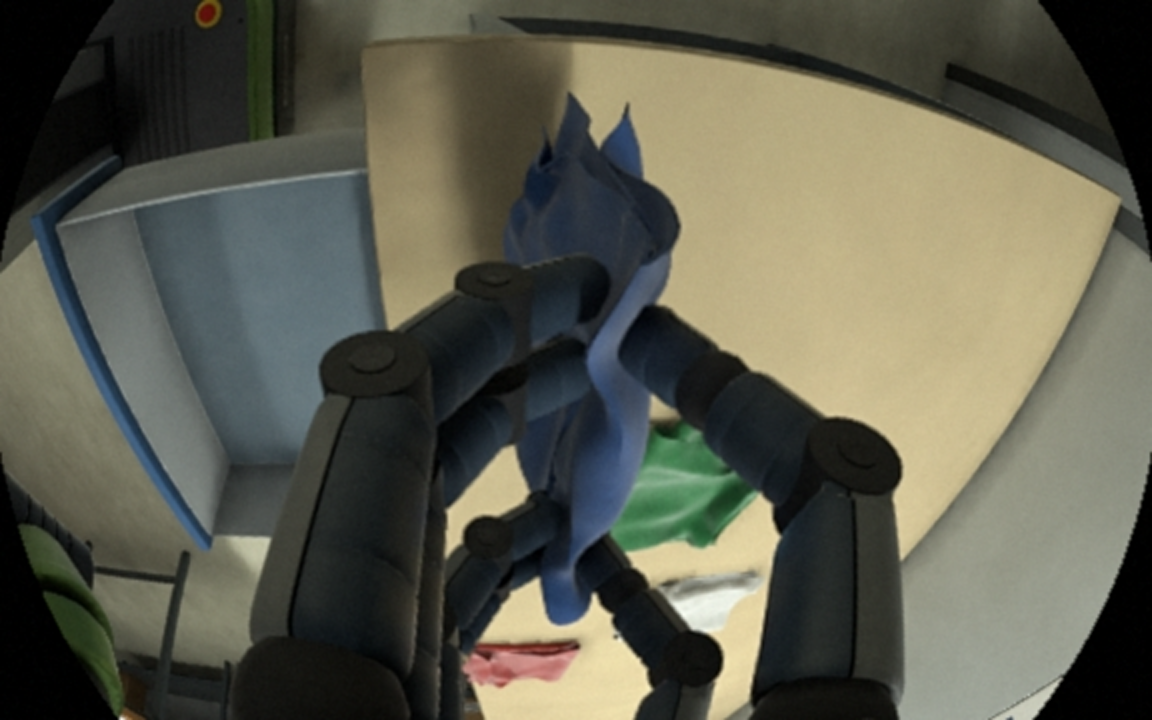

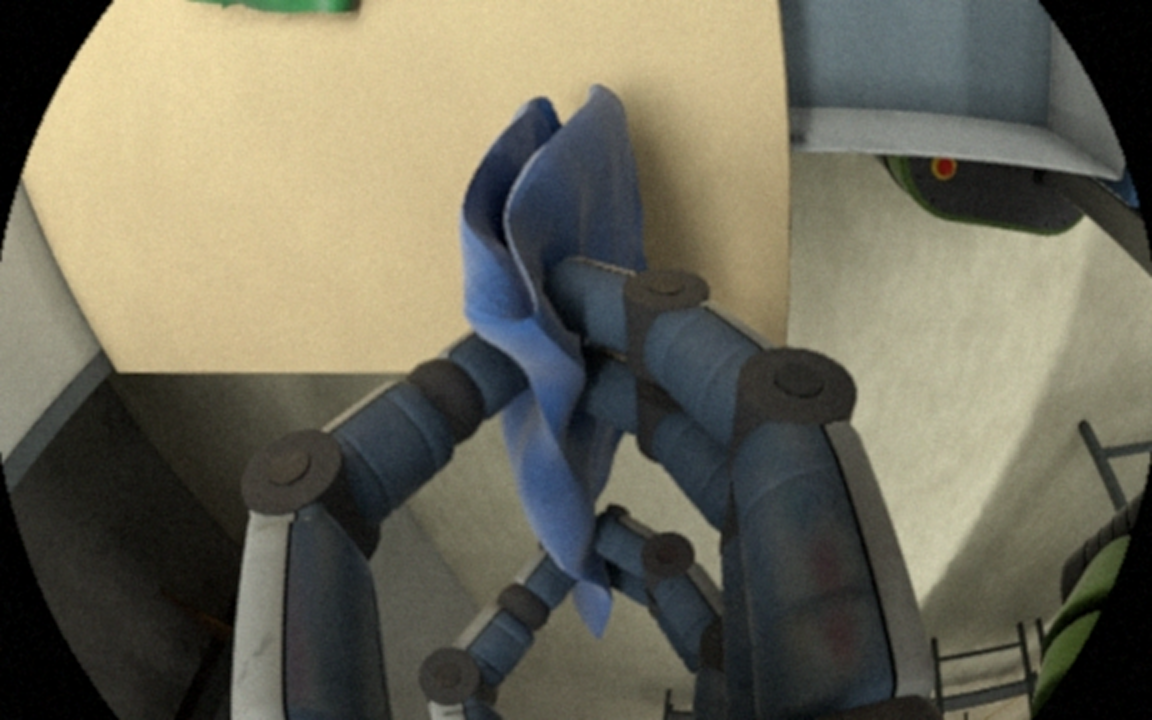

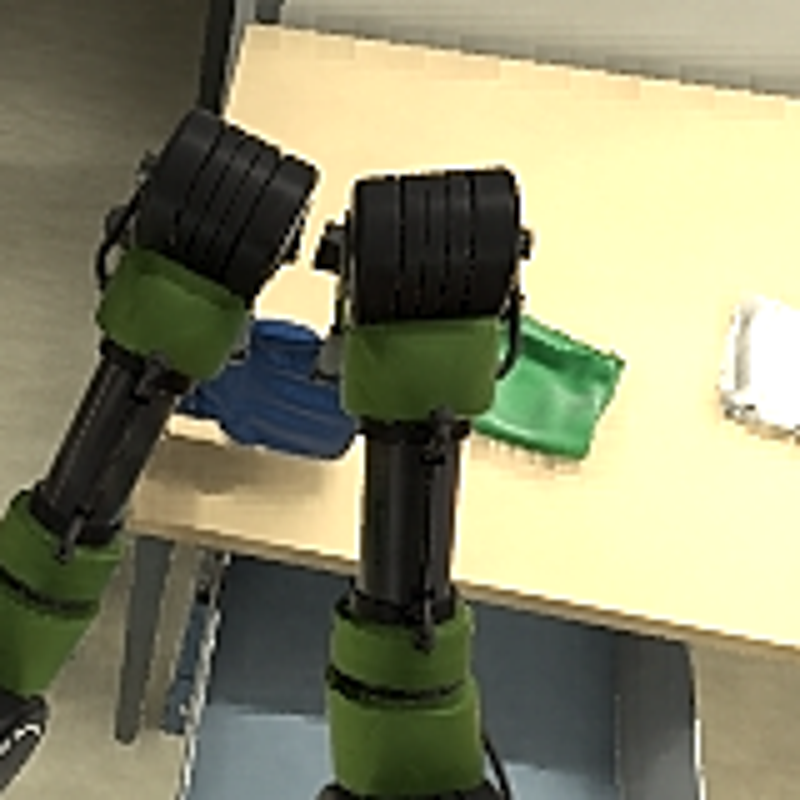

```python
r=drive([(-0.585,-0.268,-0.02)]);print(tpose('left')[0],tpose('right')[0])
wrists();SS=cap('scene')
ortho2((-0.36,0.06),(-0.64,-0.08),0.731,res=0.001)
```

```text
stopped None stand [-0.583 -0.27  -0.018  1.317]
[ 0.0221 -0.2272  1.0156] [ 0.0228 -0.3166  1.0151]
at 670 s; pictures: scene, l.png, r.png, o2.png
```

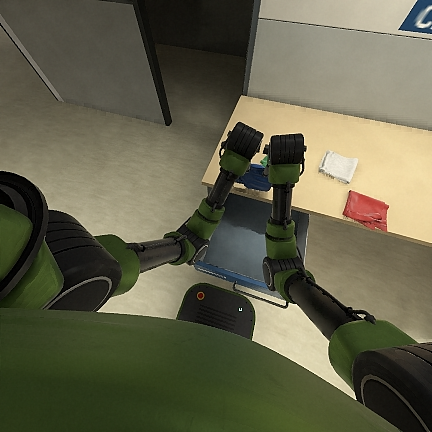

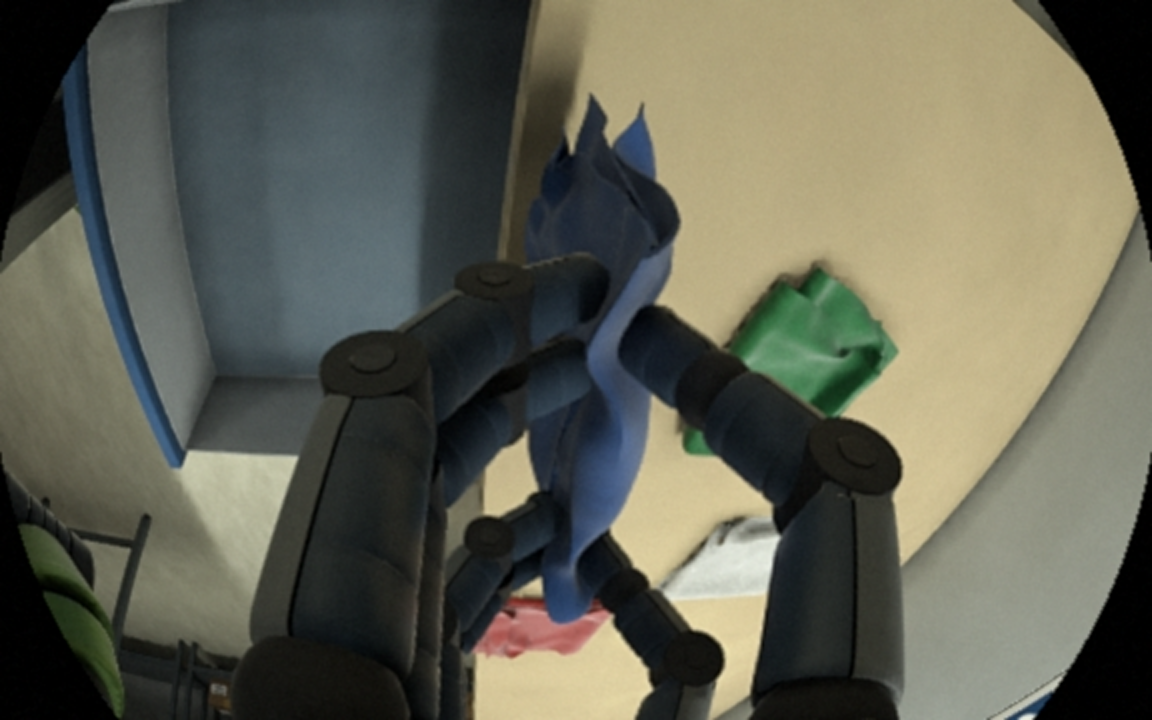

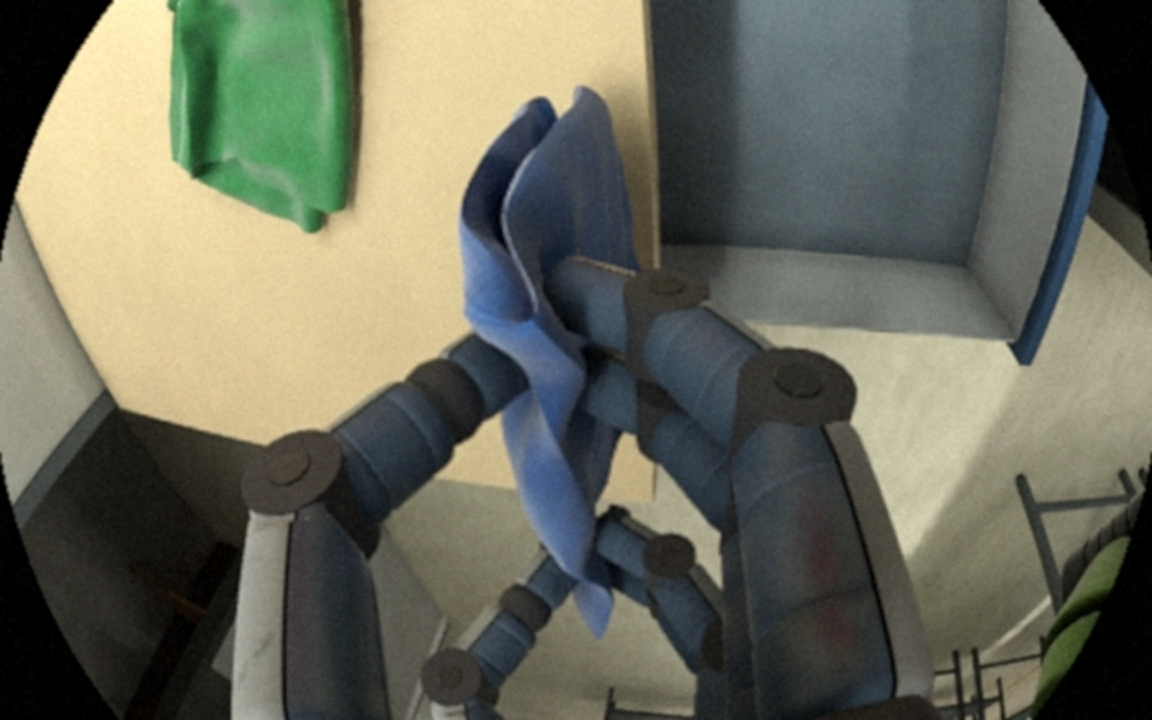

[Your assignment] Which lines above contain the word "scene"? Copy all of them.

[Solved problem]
wrists();SS=cap('scene')
at 670 s; pictures: scene, l.png, r.png, o2.png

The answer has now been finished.